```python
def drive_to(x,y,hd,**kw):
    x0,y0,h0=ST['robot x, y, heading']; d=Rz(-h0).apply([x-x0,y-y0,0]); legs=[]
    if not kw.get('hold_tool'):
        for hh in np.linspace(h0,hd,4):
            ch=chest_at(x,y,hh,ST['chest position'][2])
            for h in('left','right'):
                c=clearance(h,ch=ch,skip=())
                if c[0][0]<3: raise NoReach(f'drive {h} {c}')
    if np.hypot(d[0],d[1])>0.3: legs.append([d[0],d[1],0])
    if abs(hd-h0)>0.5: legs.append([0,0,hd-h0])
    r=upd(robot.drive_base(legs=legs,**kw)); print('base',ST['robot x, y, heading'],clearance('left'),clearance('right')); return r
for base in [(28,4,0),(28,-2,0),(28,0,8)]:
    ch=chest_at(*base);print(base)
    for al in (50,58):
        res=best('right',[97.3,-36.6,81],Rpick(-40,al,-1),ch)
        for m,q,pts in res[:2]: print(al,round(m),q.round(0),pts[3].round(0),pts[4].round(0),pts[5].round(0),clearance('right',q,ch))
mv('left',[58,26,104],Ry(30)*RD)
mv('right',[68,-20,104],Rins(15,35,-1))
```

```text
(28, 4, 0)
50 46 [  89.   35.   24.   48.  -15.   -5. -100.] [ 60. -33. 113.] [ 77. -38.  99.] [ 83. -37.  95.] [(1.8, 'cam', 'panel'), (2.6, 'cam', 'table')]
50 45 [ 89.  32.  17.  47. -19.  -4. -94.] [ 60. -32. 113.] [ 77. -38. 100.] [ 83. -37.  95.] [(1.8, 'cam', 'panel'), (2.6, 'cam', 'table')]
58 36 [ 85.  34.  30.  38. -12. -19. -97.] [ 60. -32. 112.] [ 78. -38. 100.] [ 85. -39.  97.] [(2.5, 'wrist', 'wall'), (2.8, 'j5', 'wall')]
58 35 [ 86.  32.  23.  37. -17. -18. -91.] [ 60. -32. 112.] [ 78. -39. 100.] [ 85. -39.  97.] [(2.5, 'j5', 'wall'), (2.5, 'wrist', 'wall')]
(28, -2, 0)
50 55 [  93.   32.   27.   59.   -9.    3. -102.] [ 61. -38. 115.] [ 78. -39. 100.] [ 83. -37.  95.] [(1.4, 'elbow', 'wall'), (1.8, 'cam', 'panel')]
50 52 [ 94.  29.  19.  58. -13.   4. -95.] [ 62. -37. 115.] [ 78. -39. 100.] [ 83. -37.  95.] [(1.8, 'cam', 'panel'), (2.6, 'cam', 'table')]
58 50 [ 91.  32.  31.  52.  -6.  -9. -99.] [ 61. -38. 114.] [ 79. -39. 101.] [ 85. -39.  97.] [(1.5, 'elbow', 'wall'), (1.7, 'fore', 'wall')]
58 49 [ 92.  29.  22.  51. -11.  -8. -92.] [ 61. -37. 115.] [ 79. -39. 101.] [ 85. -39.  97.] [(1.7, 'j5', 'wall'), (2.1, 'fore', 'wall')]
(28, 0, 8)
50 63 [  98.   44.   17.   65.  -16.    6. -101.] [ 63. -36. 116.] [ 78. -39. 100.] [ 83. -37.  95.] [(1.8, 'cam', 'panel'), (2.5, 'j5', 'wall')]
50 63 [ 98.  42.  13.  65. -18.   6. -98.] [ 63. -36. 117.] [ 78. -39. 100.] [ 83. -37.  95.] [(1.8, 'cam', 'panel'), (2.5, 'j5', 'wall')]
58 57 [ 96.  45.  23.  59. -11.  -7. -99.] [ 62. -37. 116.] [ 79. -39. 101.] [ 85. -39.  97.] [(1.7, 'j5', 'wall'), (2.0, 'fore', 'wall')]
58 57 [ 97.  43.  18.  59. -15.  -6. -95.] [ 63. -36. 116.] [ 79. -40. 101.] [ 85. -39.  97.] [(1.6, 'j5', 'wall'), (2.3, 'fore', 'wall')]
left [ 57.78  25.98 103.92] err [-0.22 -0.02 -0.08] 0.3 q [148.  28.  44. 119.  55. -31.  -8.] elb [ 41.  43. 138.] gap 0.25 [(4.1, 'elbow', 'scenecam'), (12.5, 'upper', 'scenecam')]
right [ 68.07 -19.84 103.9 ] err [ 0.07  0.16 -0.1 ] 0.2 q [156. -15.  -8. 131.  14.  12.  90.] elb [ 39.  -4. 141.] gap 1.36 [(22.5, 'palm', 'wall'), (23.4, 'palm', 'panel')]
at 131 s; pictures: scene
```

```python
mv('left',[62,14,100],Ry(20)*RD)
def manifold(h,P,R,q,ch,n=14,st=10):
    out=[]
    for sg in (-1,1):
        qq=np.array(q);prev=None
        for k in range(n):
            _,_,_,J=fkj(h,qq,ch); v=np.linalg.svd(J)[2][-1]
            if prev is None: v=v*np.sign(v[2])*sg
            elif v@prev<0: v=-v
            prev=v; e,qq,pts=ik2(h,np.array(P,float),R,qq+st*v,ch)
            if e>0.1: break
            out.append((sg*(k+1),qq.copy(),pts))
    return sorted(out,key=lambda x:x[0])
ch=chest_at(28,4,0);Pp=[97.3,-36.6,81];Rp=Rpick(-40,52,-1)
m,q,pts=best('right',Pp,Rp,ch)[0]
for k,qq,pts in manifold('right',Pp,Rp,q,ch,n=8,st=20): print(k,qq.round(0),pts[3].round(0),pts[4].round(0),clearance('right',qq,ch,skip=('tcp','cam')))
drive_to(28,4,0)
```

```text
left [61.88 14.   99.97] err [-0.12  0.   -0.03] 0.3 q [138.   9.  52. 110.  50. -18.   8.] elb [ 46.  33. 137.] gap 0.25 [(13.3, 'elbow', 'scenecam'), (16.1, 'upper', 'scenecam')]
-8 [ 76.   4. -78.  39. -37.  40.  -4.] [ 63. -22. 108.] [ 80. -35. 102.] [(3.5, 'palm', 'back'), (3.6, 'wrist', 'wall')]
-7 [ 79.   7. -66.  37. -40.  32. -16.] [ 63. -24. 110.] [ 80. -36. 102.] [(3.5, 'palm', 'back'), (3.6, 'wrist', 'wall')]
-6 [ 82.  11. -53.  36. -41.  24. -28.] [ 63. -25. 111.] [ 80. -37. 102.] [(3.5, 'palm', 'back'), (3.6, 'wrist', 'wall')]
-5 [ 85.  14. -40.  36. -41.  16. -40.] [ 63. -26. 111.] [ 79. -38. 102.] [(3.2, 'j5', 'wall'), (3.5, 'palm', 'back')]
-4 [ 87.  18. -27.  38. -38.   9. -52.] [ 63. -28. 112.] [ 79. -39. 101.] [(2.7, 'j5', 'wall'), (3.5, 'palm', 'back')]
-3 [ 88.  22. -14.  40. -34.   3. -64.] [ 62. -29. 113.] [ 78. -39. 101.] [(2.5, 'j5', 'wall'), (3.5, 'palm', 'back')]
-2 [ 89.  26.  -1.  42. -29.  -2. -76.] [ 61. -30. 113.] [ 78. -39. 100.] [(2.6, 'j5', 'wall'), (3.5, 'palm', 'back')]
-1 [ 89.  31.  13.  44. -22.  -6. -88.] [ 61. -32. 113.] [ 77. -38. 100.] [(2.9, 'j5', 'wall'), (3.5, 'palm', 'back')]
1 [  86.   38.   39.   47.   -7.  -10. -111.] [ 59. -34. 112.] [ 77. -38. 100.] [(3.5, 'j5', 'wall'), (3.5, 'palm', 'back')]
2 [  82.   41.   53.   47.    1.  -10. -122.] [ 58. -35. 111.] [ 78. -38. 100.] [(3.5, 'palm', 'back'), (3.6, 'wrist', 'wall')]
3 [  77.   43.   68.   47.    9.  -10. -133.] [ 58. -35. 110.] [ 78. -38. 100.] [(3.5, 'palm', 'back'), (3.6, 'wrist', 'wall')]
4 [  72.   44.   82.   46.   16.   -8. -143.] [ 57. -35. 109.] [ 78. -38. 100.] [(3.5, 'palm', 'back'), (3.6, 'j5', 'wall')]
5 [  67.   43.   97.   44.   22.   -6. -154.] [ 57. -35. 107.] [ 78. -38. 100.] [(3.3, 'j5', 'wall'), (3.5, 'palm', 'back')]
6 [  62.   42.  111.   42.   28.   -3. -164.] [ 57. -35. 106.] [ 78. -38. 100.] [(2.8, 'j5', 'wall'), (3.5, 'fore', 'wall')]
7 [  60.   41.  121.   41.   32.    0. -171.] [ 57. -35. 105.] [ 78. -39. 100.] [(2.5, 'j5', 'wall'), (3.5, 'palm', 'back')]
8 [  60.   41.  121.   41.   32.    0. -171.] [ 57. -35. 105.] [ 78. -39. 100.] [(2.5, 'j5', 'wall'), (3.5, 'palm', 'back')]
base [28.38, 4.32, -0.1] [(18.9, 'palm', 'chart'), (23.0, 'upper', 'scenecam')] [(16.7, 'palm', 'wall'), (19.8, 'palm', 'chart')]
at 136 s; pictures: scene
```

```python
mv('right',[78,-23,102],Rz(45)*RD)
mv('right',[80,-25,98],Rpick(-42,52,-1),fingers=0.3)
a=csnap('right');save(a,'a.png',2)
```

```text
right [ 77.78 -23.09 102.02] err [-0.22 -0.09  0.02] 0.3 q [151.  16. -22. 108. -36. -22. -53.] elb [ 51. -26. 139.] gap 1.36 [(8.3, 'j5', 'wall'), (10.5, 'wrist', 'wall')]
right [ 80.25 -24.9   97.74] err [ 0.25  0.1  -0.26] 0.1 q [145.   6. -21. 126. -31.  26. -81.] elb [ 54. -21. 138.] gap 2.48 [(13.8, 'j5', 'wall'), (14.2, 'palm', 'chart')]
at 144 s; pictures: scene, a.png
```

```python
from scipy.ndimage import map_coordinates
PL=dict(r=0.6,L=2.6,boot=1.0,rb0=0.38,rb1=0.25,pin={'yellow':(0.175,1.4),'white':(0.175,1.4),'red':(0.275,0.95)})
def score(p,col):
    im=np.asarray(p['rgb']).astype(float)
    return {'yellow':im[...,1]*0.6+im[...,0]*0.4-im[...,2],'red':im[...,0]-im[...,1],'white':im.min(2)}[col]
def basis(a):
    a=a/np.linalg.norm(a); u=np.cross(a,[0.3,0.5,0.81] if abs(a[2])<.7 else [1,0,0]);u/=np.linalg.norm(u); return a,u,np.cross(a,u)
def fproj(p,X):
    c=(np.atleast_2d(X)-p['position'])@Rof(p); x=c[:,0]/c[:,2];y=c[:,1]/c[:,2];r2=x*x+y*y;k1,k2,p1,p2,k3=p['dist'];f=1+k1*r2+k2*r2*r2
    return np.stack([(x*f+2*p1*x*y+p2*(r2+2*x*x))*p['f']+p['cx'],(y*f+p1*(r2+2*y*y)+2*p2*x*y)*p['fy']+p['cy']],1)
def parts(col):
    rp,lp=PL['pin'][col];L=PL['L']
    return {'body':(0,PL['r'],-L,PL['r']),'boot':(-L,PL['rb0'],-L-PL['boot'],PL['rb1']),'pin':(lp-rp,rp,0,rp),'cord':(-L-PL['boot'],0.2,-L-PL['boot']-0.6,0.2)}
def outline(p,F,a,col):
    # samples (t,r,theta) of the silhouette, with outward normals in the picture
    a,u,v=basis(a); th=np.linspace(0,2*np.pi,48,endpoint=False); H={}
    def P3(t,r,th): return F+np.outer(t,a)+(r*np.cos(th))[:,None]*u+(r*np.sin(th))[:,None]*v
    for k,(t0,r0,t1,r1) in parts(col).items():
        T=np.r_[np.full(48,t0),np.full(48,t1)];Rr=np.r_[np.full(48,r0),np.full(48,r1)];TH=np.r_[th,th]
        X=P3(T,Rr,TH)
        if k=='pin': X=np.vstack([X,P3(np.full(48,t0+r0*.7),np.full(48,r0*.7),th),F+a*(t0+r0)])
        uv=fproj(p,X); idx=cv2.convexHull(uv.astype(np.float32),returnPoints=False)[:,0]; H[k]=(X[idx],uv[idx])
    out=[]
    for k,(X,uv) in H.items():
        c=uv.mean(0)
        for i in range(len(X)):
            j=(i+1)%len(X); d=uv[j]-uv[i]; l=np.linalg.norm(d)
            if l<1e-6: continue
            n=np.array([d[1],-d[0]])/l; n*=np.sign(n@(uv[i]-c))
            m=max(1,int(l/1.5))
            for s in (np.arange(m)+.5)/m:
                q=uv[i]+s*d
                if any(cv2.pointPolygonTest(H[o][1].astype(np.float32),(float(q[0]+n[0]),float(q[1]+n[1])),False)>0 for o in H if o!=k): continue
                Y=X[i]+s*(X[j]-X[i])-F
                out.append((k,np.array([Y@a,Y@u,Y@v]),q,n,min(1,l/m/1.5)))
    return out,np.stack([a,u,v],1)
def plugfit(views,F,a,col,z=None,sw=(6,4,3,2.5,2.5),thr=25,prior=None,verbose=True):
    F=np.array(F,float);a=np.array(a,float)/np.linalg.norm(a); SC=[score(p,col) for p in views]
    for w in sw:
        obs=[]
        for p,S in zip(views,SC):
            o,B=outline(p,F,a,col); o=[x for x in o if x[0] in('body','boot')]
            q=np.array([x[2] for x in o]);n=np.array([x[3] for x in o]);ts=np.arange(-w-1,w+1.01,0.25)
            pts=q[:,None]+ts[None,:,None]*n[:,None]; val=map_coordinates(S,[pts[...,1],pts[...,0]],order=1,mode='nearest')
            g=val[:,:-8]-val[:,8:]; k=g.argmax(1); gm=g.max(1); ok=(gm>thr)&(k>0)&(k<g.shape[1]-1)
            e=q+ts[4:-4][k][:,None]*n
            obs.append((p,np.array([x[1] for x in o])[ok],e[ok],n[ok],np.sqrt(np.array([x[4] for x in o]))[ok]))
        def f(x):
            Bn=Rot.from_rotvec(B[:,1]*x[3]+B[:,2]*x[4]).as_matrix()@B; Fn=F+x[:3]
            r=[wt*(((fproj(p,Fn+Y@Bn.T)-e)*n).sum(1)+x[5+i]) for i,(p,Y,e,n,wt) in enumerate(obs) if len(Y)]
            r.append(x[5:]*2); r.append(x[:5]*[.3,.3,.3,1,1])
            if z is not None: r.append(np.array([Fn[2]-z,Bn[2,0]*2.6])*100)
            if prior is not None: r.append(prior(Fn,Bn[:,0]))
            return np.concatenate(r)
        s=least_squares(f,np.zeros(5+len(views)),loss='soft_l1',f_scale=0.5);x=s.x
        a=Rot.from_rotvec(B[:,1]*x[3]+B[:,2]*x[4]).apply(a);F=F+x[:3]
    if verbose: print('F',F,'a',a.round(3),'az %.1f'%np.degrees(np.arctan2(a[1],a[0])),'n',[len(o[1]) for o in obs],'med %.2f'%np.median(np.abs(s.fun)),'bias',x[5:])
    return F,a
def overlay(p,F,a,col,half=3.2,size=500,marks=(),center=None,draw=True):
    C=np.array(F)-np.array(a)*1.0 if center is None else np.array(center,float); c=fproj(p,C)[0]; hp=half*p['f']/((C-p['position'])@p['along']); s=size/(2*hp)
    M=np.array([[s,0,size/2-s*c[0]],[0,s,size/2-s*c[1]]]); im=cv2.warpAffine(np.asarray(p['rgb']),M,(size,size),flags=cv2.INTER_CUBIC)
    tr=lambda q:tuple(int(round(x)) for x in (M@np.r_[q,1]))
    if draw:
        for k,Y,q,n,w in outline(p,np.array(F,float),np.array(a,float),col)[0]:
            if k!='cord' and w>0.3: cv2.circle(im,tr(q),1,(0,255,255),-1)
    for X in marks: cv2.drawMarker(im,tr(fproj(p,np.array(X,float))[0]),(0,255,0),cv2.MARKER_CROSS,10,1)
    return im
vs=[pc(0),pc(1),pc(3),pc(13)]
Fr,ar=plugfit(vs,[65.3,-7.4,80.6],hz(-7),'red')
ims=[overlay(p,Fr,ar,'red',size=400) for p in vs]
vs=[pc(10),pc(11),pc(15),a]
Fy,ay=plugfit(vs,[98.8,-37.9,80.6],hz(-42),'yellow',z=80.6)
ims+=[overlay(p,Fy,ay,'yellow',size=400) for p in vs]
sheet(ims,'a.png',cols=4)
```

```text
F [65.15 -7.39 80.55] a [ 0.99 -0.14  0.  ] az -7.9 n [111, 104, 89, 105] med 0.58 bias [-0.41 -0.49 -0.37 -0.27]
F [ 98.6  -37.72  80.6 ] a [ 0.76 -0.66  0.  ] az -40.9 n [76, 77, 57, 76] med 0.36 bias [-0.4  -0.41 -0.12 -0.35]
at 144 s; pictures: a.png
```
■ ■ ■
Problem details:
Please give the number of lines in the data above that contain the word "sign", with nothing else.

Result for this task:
2